Now there was a new butler at Eaglesgate. Reyes was no longer the highest-ranking servant. He was sixty-four. He had worked for both or one Rinehart for a quarter of a century. He was tired. He was old. He complained that he wanted to go home. He had worked through World War II, when anti-Asian sentiment was at high pitch. The new butler was the last straw.

Blas Reyes resigned one more time on June 20, 1947. This time, Mrs. Rinehart did not wave away his declamation. This shocked Reyes. He went back to his quarters and told Peggy they had to leave Eaglesgate immediately. Peggy refused. This was her home, and she had no quarrel with Mrs. Rinehart. Reyes started drinking and kept at it. A disagreement devolved into a fight.

Right mind

There was no resolution the next morning. Reyes’ resignation would stand, and Peggy did not want to go. She could not stop crying. Even when Mrs. Rinehart discovered her and asked what was the matter, Peggy’s tears didn’t stop. It hurt to explain to her employer what was happening, that she’d fought with her husband, that he was prepared to leave the premises, but she would not.
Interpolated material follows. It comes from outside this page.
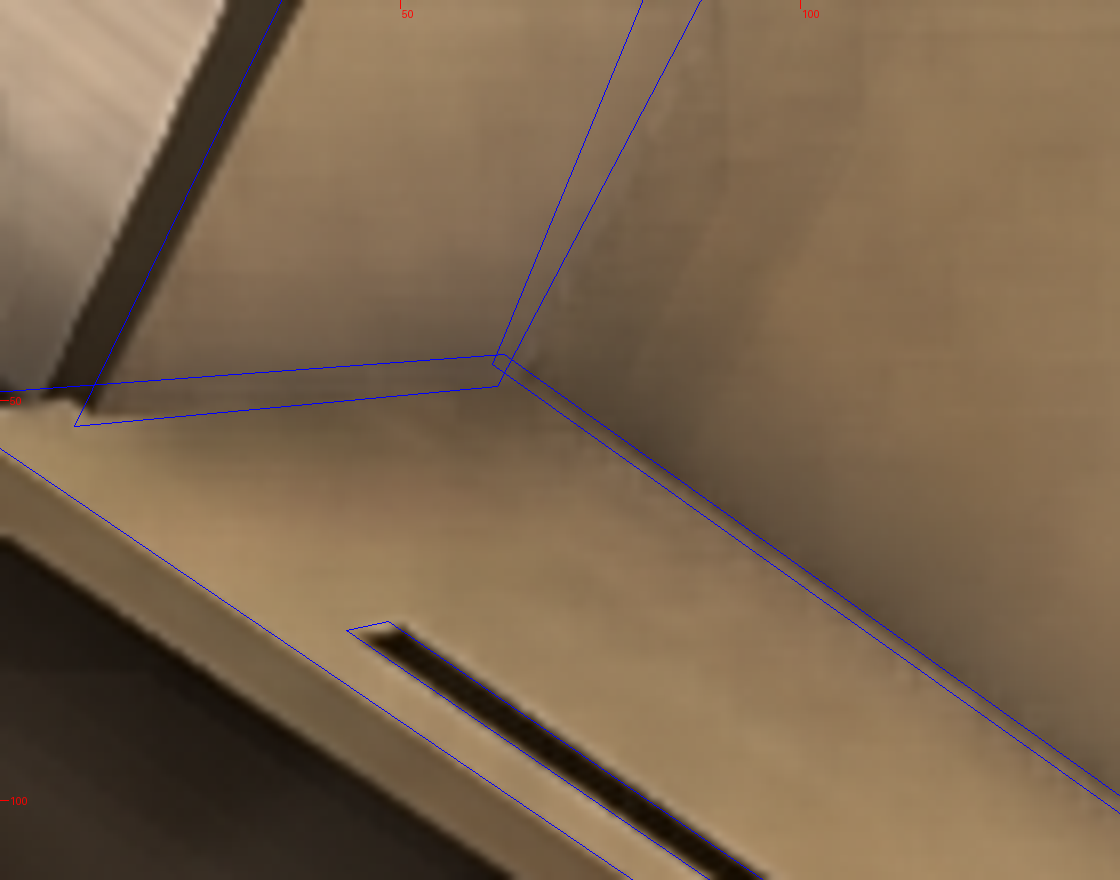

Mrs. Rinehart seemed taken aback. She thought his declamations had been like all the other ones, and that Reyes would resume his post.

Many would say, later, that Blas Reyes could not have been in his right mind. Perhaps that was so. It could explain the inexplicable, account for the unaccountable. Had Mary Roberts Rinehart known what was in the heart of her longtime chef and sometime butler, would she have been in the library on the morning of June 21, 1947?